Qualcosa si muove nei salotti buoni della finanza italiana, che spesso ci ha abituati a lunghi e religiosi silenzi.

Il clima si è scaldato all'interno del consiglio di amministrazione di Generali, la più grossa compagnia assicurativa del Bel Paese, dopo le roventi critiche, espresse pubblicamente in un'intervista al Corriere della Sera, del vice-presidente francese Vincent Bolloré contro la gestione di Giovanni Perissinotto.
 
In quell'occasione Bolloré ha spiegato i motivi che l'hanno spinto ad astenersi sul bilancio 2010 dell'ultimo cda, mettendo sotto accusa i metodi di governarnce della società: "Per me le grandi aziende italiane quotate in Borsa non sono e non devono diventare luoghi non collegiali o non trasparenti in cui qualcuno gestisce le cose a modo suo".
 
Una presa di posizione pesante, quasi inusuale, che prende di mira il manager Perissinotto, colpevole di aver sottoscritto accordi "squilibrati" con il partner in Europa dell'Est Petr Kellner (in gioco una put da 3 miliardi di euro) ed aver investito 300 milioni in una società ritenuta "sopravvalutata" quale la banca russa Vtb.
 
Gli accordi con Kellner in realtà, che fecero nascere la joint venture Ppf, risalgono al 2007 e si sono rilevati azzeccati. Generali infatti, al momento di sottoscrivere l'accordo con Ppf, valutata 5,1 miliardi, vinse la concorrenza di altri due colossi assicurativi (Axa e Allianz) e limitò l'esborso di cassa a 1,1 miliardi, inglobando due società nella joint venture, acquisendo una quota del 51%.

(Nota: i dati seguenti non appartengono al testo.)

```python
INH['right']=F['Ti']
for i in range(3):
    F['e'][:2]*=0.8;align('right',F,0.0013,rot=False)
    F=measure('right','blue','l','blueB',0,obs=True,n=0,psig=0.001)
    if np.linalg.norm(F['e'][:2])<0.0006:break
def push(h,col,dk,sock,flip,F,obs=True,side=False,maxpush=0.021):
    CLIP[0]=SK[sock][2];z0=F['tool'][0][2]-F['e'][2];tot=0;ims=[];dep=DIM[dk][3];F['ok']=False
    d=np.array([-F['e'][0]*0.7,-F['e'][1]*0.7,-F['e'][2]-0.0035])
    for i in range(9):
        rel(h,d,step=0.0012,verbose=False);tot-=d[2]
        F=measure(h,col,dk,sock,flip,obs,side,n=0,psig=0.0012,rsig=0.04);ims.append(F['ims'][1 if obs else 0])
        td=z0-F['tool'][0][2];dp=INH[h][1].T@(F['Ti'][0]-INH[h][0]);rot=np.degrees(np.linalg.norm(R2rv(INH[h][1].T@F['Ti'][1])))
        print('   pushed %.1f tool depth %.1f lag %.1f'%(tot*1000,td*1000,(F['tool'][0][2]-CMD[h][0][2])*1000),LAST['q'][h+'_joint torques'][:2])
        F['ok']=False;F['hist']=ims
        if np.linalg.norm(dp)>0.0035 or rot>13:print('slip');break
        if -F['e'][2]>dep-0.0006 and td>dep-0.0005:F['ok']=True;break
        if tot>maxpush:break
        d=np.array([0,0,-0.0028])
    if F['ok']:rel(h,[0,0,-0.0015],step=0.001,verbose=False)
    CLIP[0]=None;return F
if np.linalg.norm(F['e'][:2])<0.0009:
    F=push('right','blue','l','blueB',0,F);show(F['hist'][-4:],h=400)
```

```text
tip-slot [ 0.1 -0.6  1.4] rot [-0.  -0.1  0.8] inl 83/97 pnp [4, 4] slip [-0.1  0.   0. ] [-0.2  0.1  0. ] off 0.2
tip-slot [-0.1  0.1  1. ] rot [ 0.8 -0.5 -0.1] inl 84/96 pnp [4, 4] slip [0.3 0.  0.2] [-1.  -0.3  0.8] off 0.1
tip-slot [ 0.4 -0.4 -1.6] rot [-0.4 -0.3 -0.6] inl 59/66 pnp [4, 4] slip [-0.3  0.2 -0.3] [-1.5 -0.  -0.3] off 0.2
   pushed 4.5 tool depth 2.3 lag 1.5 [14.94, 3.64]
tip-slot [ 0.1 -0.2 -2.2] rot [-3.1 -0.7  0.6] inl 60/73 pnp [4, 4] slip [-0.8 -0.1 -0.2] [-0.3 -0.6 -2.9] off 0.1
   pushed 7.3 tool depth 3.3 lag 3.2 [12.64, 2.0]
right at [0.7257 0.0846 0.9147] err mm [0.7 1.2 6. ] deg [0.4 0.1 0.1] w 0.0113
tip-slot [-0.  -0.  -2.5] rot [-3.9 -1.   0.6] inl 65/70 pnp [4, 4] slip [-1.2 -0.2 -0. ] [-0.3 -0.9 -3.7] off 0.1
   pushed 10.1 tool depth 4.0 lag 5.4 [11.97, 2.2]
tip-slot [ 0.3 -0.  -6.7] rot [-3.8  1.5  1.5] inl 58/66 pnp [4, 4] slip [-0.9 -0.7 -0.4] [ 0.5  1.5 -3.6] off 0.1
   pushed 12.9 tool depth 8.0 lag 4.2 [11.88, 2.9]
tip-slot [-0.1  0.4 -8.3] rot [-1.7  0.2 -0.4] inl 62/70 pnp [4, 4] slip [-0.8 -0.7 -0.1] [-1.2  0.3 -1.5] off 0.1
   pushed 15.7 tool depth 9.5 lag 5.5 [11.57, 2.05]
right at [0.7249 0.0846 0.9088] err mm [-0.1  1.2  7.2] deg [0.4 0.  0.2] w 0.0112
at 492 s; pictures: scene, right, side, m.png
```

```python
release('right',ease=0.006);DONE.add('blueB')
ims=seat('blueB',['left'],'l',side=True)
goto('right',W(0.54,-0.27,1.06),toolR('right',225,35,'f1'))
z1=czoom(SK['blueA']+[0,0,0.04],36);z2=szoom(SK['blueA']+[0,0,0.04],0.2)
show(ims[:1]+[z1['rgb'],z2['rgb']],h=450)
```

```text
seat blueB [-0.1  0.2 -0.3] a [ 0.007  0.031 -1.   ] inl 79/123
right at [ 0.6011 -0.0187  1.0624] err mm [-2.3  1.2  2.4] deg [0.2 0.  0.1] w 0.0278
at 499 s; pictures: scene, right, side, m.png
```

Un'operazione che all'epoca venne considerata brillante ed il deal ottenne addirittura un premio come migliore acquizione dell'anno.
 
Anche durante il periodo peggiore della crisi, Ppf ha sempre chiuso in utile i suoi bilanci e dai Paesi dell'Est Generali ormai ricava quasi il 10% dei suoi profitti operativi (nel 2007 erano solo l'1,8%).
 
Evidentemente qualcosa è cambiato nel pensiero di Bolloré, mentre il suo attacco al cda della compagnia ha movimentato le reazioni dei soci, che non si sono fatte attendere.
 
Il primo a reagire è stato Diego Della Valle, uno dei principali azionisti, che in una nota ha scritto: "Bolloré e Geronzi devono rassegnarsi a tenere giù le mani da Generali. Ogni loro tentativo è stato vanificato ed il voto unanime (escluso Bollorè) sul bilancio ha dato il fermo punto di vista del consiglio delle Generali e dei suoi organi di controllo"
 
Anche Lorenzo Pelliccioli, il ceo di De Agostini (che detiene il 2,4%), ha rotto la sua abituale riservatezza, definendo "stupefacente" il fatto che un consigliere "rilasci dichiarazioni fuori dallo stesso consiglio nel merito di decisioni operative", aggiungendo inoltre che "la governance di Generali è stata impostata e condivisa da tutti i maggiori azionisti e finora ha funzionato correttamente".
 
Infine il ceo della De Agostini ha sottolineato l'impulso dato da Perissinotto all'ammodernamento della compagnia, esprimendo "particolare apprezzamento" nei confronti dei risultati raggiunti nel 2010.
 
Sullo sfondo dei contrasti interni a Generali, resta aperta la partita Mediobanca, primo socio della compagnia con il 13,4% (il cui pezzo grosso Tarek Ben Ammar ha sempre difeso Geronzi, prendendosi gli insulti di Della Valle) , assieme all'invito dello stesso patron di Tod's rivolto a Bollorè: "Se decidesse di dismettere la sua quota in Mediobanca, troverebbe oggi molti italiani disposti a rilevarla immediatamente, me compreso".
 
Difficile però che il vice-presidente francese di Generali, allievo dello storico banchiere Antoine Bernheim, decida di mollare la presa.
 
L'Italia, tutto sommato, piace anche ai cugini d'Oltralpe.